Both Mises and his onetime protege Hayek emigrated to America, but via different paths. Hayek won teaching positions at the London School of Economics and then the University of Chicago, while Mises had to flee Vienna to Geneva in 1934 ahead of the Nazis, who would seize his personal papers. Ultimately Mises landed in New York City, relying on the patronage of supporters for a position at New York University, while Hayek had an easier go of things financially. The two men’s lives and careers remained intertwined, with Mises emerging as the weightier economist through his magnum opus Human Action, but Hayek gaining greater notoriety and mainstream acceptance via his political philosophy in The Road to Serfdom and The Constitution of Liberty. Wasserman treats both thinkers fairly, but seems disappointingly conventional in his failure to understand Mises’ deductive method of economics (called praxeology) and in his lazy labeling of Hayek as the godfather of “neoliberalism,” which is just left-speak for “anything I don’t like about modern capitalism.”

But The Marginal Revolutionaries is a history, not a novel, and thus the central portion of Wasserman’s book deals with dozens of other figures as well. Names like Oskar Morgenstern, Gottfried Haberler, and Fritz Machlup will escape most lay readers, while the dates, places, and myriad controversies fade into obscurity. So, while Mises and Hayek stand today as the best-known Austrian economists and giants in their field, Wasserman’s book provides a broad survey with no one figure taking prominence.

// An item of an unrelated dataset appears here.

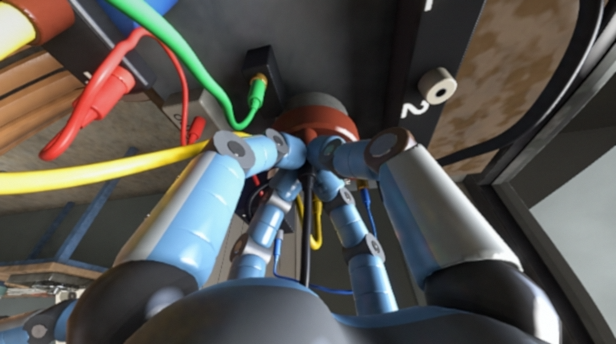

One of Wasserman’s tendencies, beginning in the introduction and repeated throughout the book, is a form of what in today’s vernacular is called “concern trolling.” Despite his strong criticisms of Austrian economics, he frets about the movement’s public image. He particularly laments what he sees as heretical deviations into radical libertarianism and unwarranted disdain for empirical data—the former a red herring and the latter a reflection of the author’s aforementioned misunderstanding of method. This ersatz concern bleeds into the text at several points, with volleys like this:

It is also fair to wonder whether Austrian economics is really about economics (and not ideology) anymore. I would not blame readers who are tempted to throw up their hands at this point and, channeling Voltaire, declare that the Austrian School of economics is not Austrian nor a school nor economics.

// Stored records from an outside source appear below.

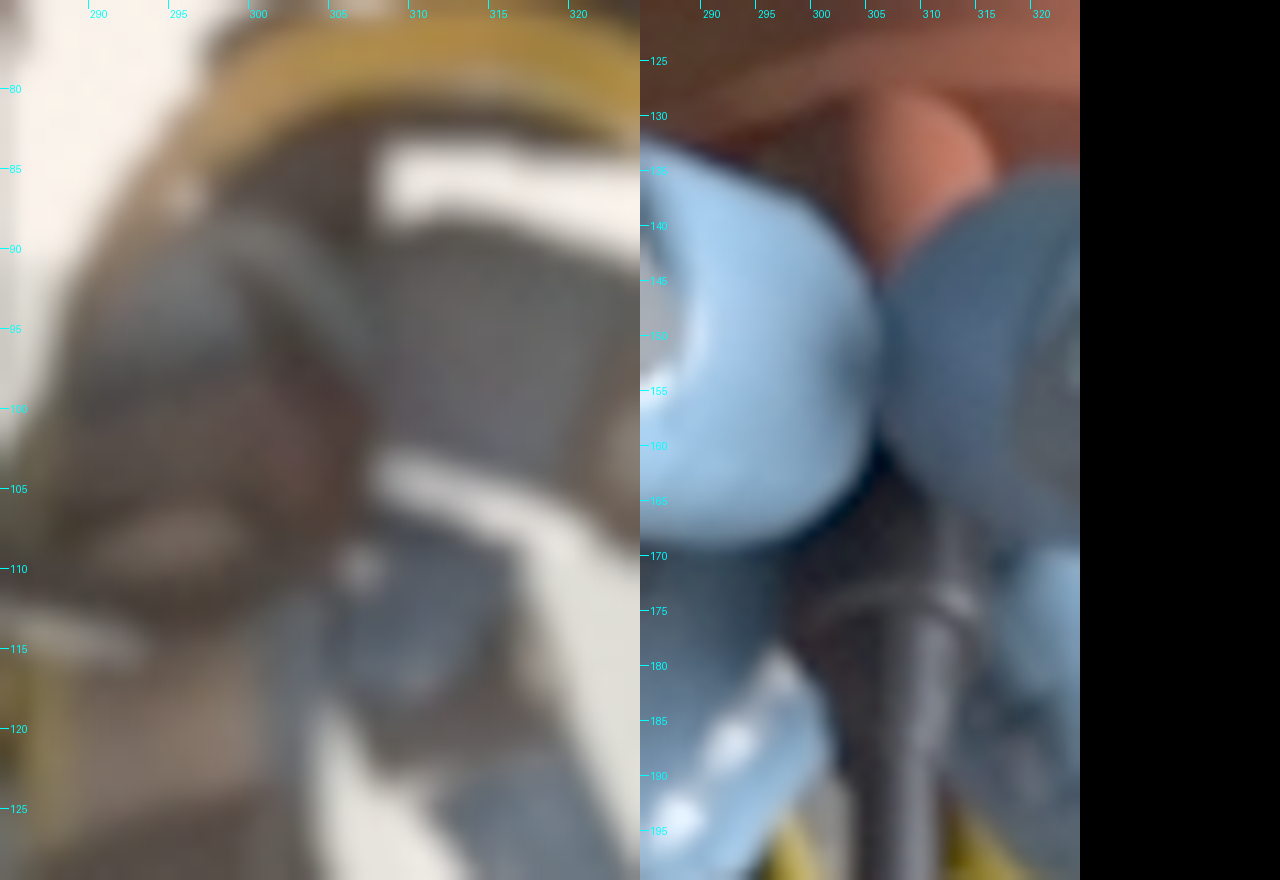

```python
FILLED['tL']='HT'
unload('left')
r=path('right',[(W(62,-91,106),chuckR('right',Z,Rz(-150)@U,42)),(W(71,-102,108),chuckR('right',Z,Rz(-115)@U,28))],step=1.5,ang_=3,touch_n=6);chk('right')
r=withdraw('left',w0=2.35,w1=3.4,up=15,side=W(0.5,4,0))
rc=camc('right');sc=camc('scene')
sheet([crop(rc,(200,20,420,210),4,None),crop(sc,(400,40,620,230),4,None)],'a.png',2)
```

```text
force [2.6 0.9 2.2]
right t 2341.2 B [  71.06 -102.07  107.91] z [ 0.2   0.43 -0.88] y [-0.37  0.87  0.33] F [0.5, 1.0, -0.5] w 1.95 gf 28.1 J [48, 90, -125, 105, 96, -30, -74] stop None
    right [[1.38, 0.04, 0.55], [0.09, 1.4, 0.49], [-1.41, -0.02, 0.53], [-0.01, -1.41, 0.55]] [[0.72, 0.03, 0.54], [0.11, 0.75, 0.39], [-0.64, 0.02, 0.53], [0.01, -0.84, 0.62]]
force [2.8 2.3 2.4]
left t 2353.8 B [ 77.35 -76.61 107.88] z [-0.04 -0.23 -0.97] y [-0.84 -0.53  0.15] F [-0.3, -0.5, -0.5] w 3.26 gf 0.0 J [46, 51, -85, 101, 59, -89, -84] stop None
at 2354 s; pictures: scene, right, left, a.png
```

He also takes pains to inveigh against “American Austrians,” as seen in this perplexing and context-free personal correspondence sent by minor figure Josef Herbert Furth to economist Fritz Machlup:

US Austrianism lost most of the diversity that had defined the best of the earlier tradition. The last ‘Austrian Austrians’ took part in preserving their tradition, trying to save their nonsectarian ‘family’ from radical libertarians who [quoting Furth] ‘have inherited Mises’s dogmatism without his genius, and are continuously quoting Hayek without…understanding a word of what he actually means.’

Are we somehow to assume the author would accept the “older tradition” of Austrian thought were it presented to him anew today? Would he approve of any branch of free-market economics, if it were devoid of strident political associations and corporate patrons Wasserman does not like? Of course not. To the left, all economics divorced from Keynes or Marx is dangerously right-wing and protective of established capital.

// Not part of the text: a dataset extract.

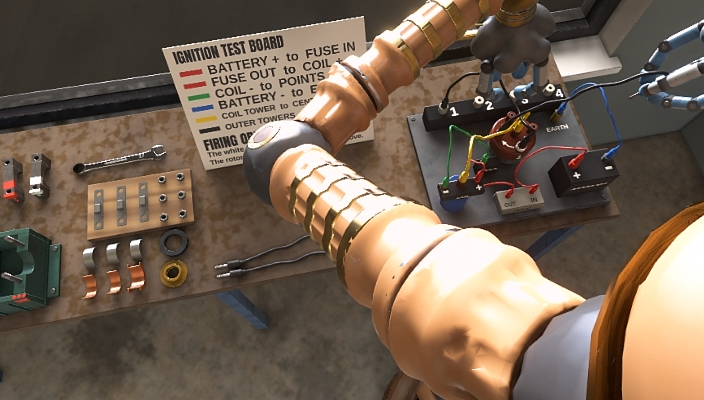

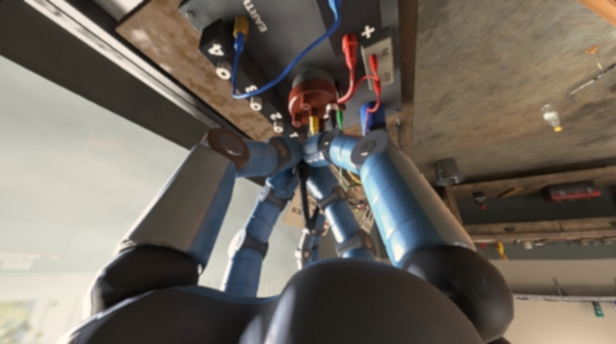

On one hand, Wasserman strives to portray the modern Austrian school, the ominous “American Austrians,” as radical libertarians whose appendages to the tradition would render it unrecognizable to the old Viennese masters. On the other hand, he credits the radicals with untoward success and influence; and in effect quite remarkably insists their worldview prevailed in the late 20th century. So are the Rothbardian radicals obscure and dismissible, or are they the new mainstream Austrians?

Readers already reasonably well-versed in the history and sociology of the Austrian school, from sources such as Mises’ The Historical Setting of the Austrian School of Economics (1962) will find enough new insights and anecdotes in Wasserman’s book to maintain their interest. Readers less interested in economics and more concerned with tracing Viennese intellectual traditions across the Atlantic will benefit as well, though they may perhaps choose to skim over certain particulars. But The Marginal Revolutionaries is worthwhile for anyone interested in the historical context of the Austrian school, its superb and complex thinkers, and its far-reaching, enduring influence on the Western world. This book demonstrates beyond a doubt the intellectual firepower of the late Habsburg era, and provides a worthy account of an Austrian intellectual revolution which went beyond economics. Even the reluctant author himself cannot help but accept it, writing:

Whether in university halls or libertarian think tank offices, WTO boardrooms or Silicon Valley confabs, the Austrian school has not only transformed economics and social theory but changed our world. The school’s effects are profound and pervasive, and its history permits us to think [about] the present age.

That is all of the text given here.